Thursday, January 5, 2012

Panic with an edge of hysteria all tied up in creativity

I've been in somewhat of a frenzy since the start of 2012. Yes, that's not that many days yet, but the start of a new year has opened the floodgates of all that I have to, want to, and wish I could get done...

Basically, this is what simmers in the back of my brain on most days, bubbling over in a panic of "there's not enough time!" every few months.

It's a panic mixed with guilt for not having it all done already with my rational side trying to insert tiny teaspoons of realistic expectation whenever possible.  It's the balance.

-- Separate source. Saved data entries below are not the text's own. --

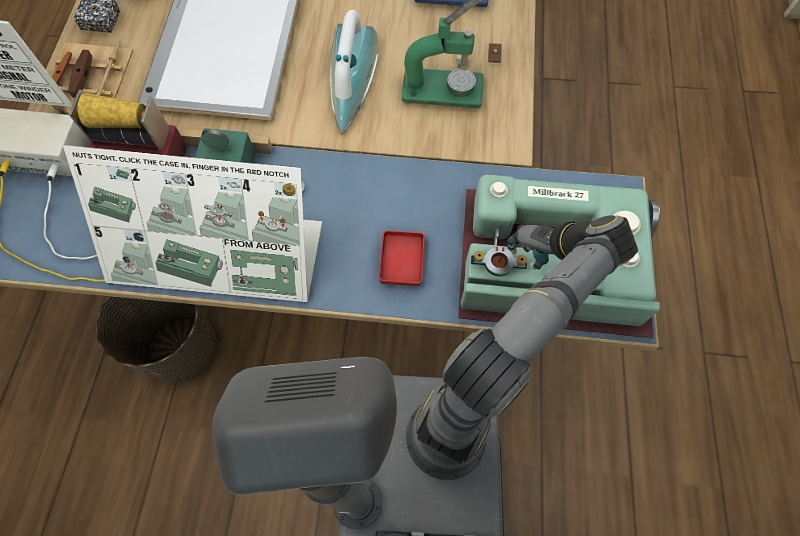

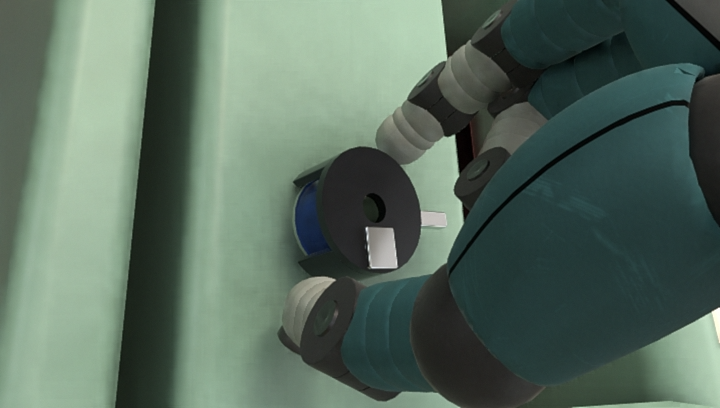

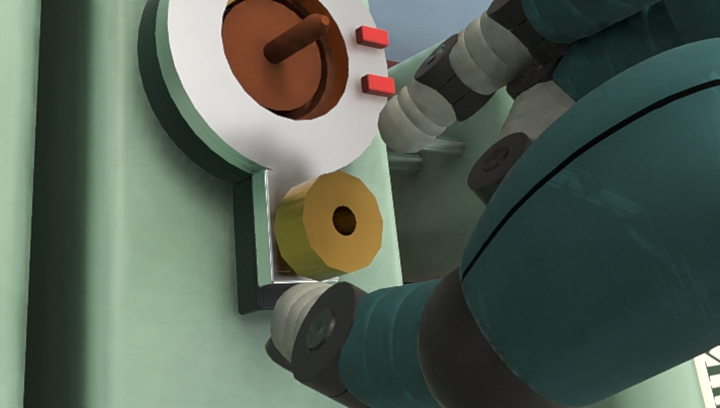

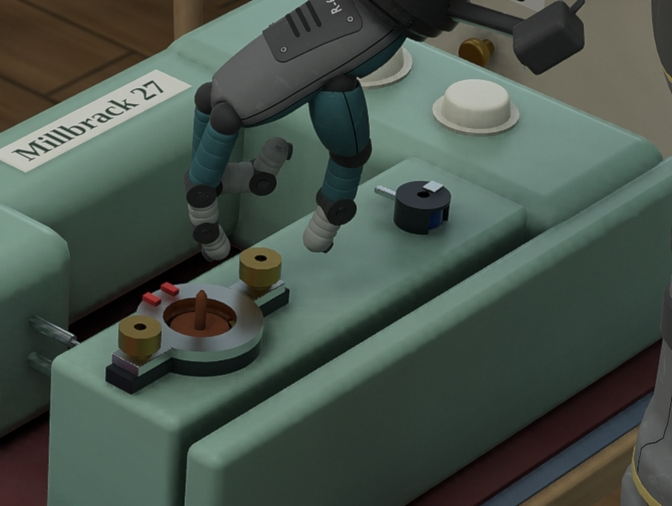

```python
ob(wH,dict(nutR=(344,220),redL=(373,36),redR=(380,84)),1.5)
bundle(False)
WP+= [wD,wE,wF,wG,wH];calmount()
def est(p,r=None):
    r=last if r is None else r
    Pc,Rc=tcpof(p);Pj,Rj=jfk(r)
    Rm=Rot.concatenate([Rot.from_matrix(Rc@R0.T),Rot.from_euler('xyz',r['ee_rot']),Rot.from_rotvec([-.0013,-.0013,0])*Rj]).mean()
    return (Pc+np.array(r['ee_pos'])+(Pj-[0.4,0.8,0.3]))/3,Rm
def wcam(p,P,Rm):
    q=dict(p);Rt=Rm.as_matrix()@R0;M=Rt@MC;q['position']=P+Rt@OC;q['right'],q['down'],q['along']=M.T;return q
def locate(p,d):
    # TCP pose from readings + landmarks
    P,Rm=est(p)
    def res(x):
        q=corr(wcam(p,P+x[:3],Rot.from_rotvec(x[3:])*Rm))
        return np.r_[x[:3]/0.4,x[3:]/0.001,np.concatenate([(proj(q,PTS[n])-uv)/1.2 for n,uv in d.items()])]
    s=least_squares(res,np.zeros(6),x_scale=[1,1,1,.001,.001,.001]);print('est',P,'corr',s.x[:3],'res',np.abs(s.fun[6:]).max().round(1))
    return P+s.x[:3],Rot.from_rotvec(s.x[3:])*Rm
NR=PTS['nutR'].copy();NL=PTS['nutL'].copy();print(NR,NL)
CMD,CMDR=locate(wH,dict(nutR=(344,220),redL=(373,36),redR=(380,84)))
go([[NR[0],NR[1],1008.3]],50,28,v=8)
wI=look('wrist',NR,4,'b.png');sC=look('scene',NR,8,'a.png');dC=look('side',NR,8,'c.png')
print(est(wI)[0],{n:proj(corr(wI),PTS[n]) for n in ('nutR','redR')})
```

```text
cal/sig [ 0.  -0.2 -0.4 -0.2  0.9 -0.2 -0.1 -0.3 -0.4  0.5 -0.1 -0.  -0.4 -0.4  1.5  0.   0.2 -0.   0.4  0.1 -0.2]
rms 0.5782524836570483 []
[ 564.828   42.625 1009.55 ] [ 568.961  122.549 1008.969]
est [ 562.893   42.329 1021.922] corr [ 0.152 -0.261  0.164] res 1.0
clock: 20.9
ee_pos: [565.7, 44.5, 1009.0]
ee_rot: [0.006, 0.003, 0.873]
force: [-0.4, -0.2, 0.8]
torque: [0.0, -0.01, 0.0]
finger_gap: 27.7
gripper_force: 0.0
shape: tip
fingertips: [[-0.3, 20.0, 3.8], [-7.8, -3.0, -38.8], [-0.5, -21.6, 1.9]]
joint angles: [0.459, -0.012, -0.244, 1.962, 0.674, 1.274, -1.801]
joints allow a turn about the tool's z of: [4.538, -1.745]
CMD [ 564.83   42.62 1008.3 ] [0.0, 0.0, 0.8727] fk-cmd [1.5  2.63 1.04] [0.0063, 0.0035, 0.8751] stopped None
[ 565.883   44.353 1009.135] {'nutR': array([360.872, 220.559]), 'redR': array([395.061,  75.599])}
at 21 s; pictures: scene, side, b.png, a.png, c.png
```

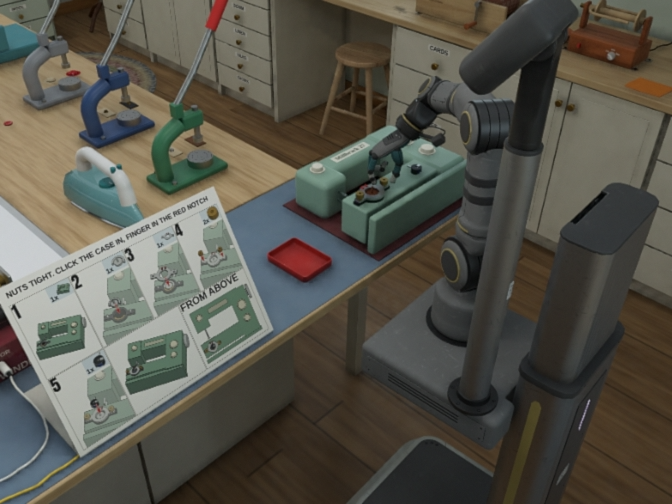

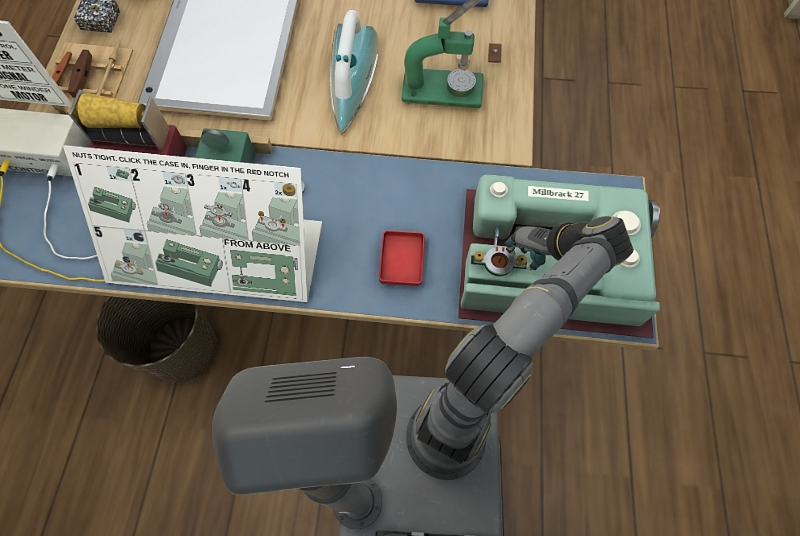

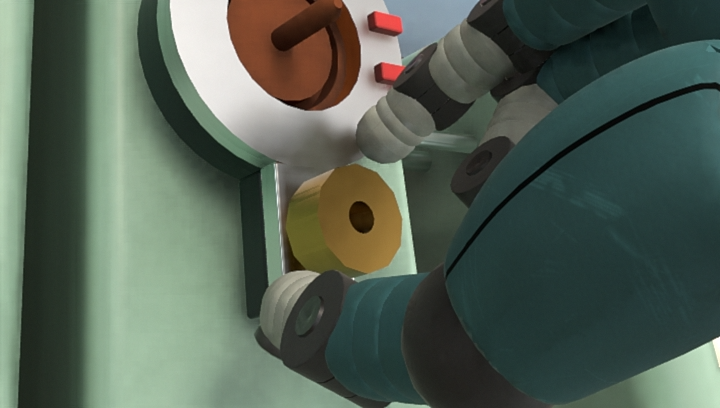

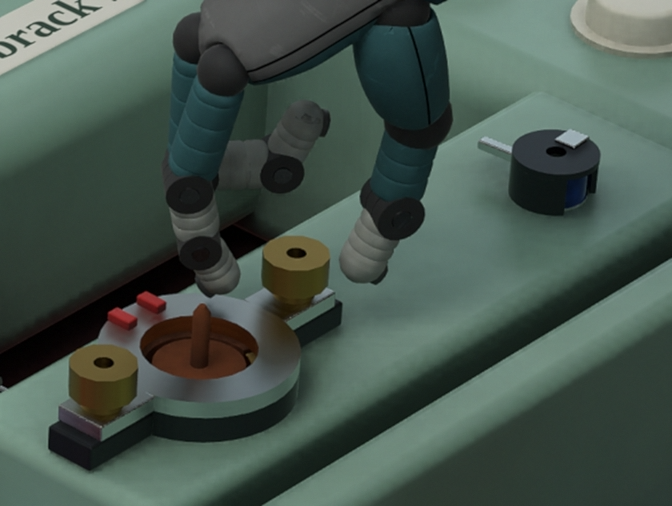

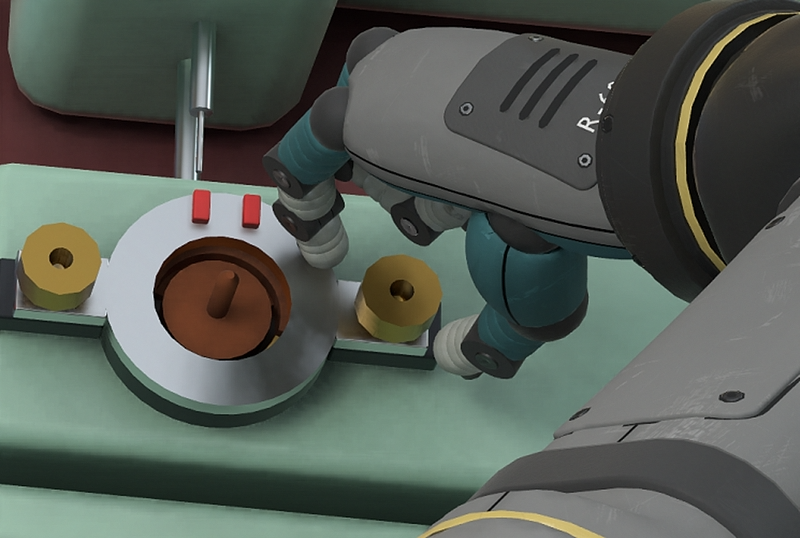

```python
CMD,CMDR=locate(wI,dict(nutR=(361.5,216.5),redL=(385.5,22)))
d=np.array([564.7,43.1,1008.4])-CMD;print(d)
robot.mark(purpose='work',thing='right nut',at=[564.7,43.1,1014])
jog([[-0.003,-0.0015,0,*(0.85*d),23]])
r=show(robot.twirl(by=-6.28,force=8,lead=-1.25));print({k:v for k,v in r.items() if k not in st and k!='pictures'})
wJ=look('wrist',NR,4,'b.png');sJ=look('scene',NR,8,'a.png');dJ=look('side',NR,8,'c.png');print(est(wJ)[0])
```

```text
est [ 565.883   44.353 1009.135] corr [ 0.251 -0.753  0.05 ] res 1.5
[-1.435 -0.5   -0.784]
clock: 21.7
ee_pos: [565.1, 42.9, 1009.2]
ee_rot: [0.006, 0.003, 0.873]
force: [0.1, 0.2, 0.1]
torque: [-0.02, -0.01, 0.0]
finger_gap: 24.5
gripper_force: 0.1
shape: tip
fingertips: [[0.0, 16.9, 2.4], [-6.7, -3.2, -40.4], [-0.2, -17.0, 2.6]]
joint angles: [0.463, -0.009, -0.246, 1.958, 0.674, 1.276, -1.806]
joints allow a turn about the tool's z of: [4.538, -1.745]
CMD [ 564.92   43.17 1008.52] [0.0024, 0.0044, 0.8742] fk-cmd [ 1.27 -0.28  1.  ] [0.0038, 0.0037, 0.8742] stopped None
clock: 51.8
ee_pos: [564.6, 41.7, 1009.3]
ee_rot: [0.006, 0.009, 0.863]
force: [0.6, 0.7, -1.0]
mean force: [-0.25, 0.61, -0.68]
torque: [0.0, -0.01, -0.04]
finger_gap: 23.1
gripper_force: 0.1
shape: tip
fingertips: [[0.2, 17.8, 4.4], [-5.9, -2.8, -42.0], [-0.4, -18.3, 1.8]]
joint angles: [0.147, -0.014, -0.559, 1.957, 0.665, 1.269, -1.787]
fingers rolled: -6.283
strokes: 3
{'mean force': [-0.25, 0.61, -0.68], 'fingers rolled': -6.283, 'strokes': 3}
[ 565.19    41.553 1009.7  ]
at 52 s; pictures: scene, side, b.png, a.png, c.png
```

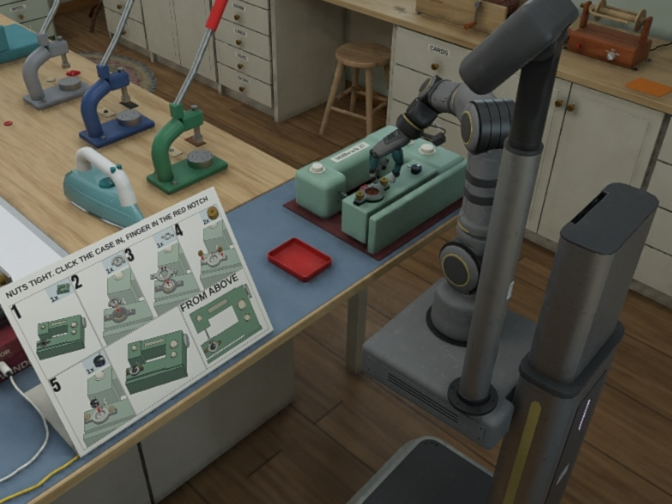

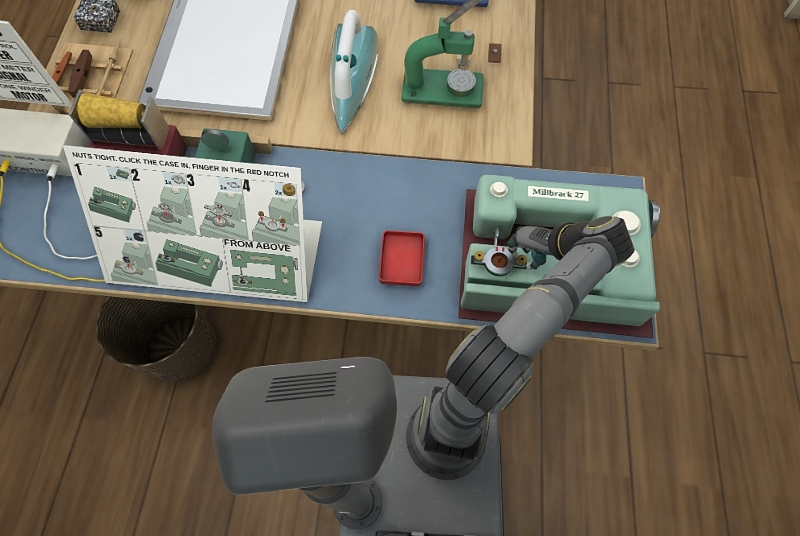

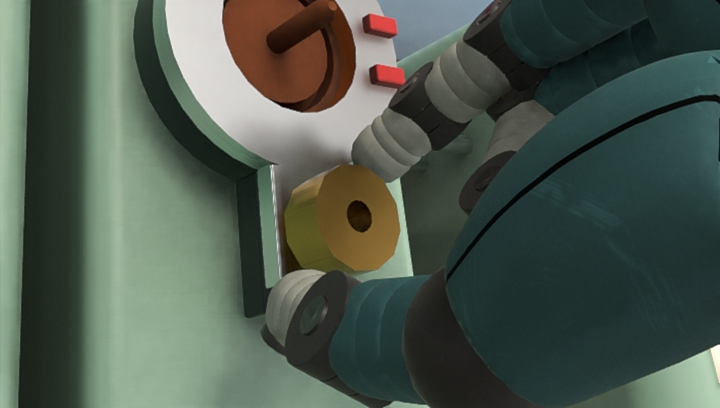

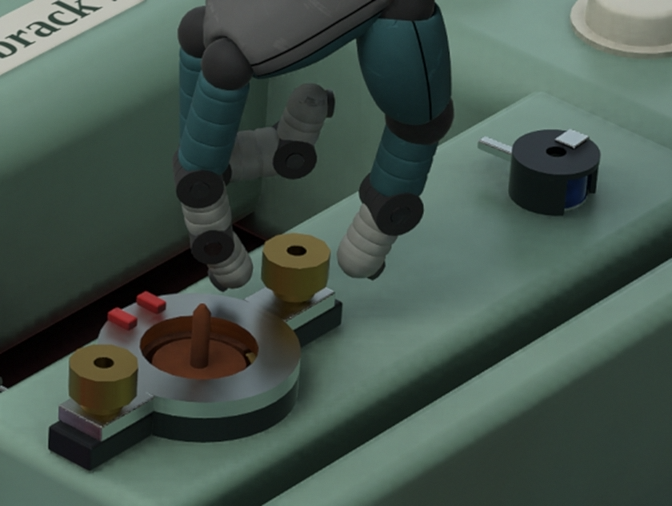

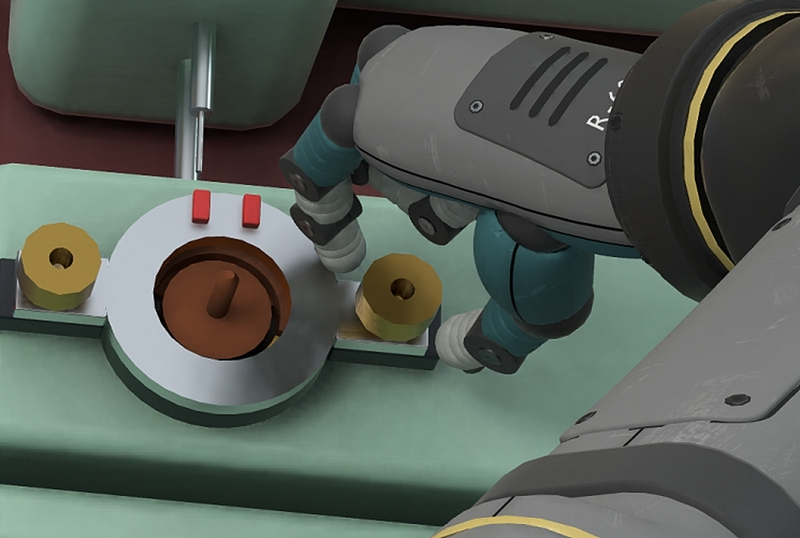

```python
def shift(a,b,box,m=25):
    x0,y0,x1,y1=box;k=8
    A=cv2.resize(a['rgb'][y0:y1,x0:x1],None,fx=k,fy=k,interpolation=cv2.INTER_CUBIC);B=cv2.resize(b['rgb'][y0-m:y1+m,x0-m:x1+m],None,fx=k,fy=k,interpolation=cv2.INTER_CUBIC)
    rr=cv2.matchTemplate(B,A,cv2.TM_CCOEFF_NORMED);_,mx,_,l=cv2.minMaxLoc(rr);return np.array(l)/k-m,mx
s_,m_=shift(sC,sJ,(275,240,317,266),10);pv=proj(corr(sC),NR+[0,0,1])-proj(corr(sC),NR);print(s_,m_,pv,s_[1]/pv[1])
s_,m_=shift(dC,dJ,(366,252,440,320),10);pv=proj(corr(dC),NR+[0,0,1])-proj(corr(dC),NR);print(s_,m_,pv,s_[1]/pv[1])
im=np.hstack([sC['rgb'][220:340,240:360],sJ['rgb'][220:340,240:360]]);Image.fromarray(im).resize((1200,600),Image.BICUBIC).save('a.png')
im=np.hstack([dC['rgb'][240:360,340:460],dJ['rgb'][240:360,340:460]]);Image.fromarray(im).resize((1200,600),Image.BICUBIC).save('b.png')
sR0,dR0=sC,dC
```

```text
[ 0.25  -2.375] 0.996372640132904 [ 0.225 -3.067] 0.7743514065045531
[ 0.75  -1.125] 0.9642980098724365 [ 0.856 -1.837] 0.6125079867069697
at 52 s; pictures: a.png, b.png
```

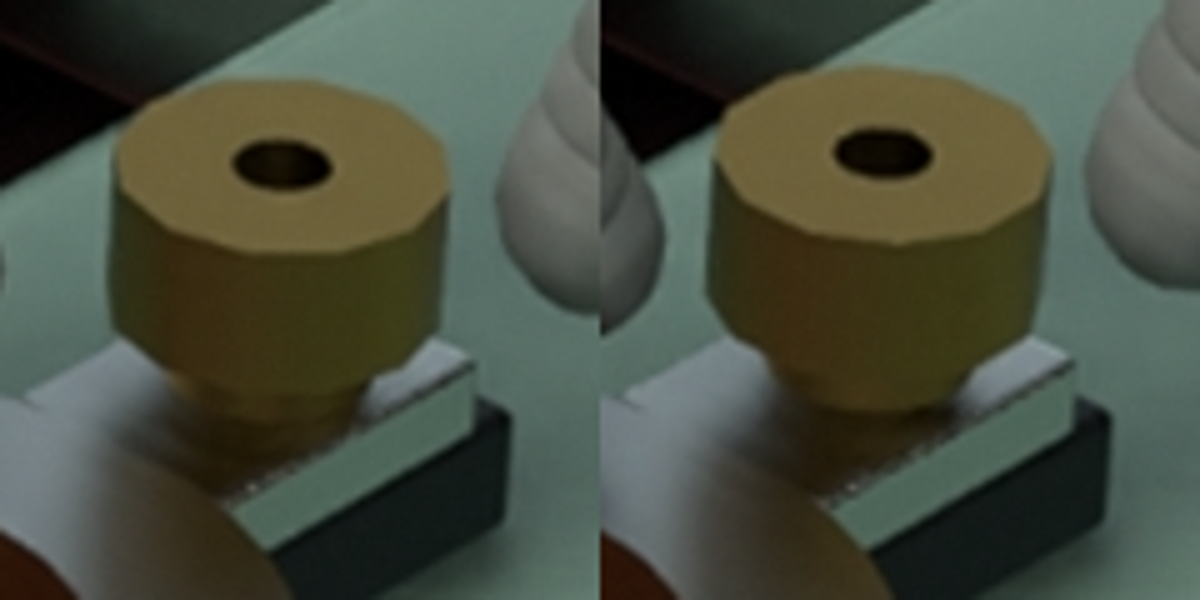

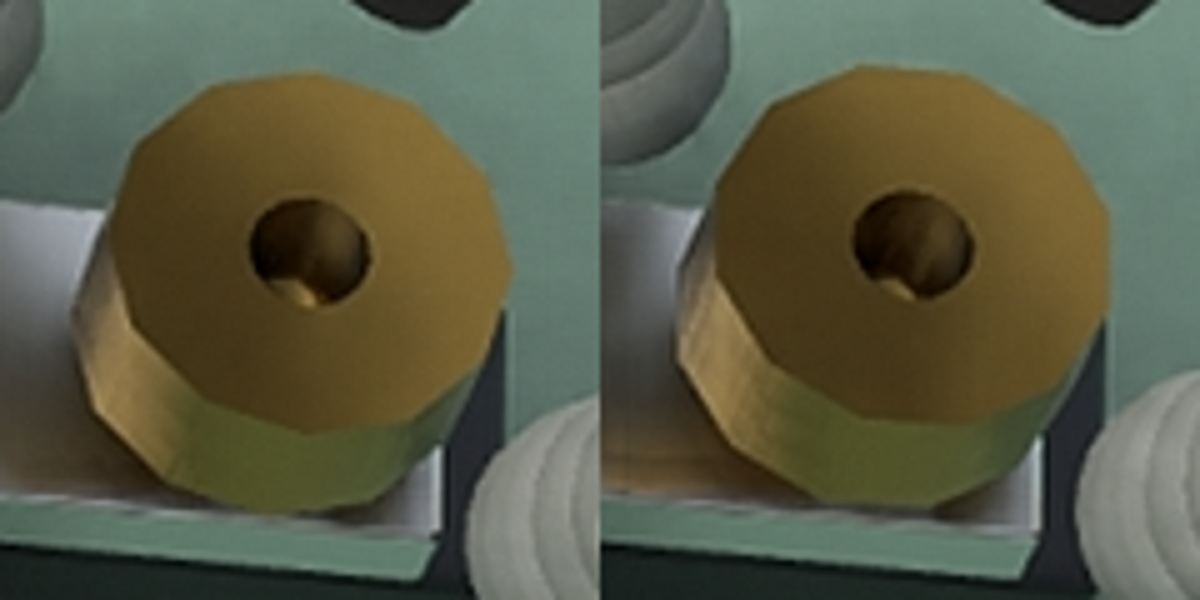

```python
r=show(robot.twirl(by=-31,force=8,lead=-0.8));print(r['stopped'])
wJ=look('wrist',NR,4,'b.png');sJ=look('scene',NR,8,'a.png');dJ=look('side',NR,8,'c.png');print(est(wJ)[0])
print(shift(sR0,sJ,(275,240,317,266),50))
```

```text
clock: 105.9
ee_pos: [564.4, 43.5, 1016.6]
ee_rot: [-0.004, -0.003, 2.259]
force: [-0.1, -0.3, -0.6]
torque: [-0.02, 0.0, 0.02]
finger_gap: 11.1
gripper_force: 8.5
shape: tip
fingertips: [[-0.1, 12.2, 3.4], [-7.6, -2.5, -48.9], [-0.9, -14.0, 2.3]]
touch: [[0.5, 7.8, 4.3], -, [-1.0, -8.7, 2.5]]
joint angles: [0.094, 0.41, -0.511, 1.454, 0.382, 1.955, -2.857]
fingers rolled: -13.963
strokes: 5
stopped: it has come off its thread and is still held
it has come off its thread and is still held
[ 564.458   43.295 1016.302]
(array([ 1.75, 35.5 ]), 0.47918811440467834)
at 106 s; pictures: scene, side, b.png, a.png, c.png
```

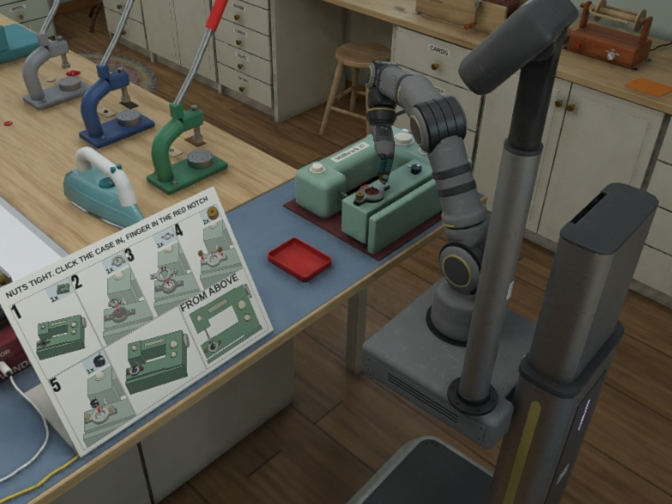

When I'm in the middle of a project it looks like I'm concentrating hard, really focused on and enjoying what I'm doing. But, if you could take a peak inside my head you'd see that part of it is mapping out the other 100 projects I really want to be working on RIGHT NOW, even though I also really want to work on this one RIGHT NOW! Another section is having an entire conversation about guilt. Guilt for not doing enough, guilt for choosing this project over that project, guilt for concentrating on what I want versus my children (who happen to be happily playing with their toys and not paying me one ounce of attention...). There's also the part that's just super happy to be creating something of my very own.

It's all bubbling under the surface, despite the calm exterior.

And that's not even touching that stack of books I'm dying to read.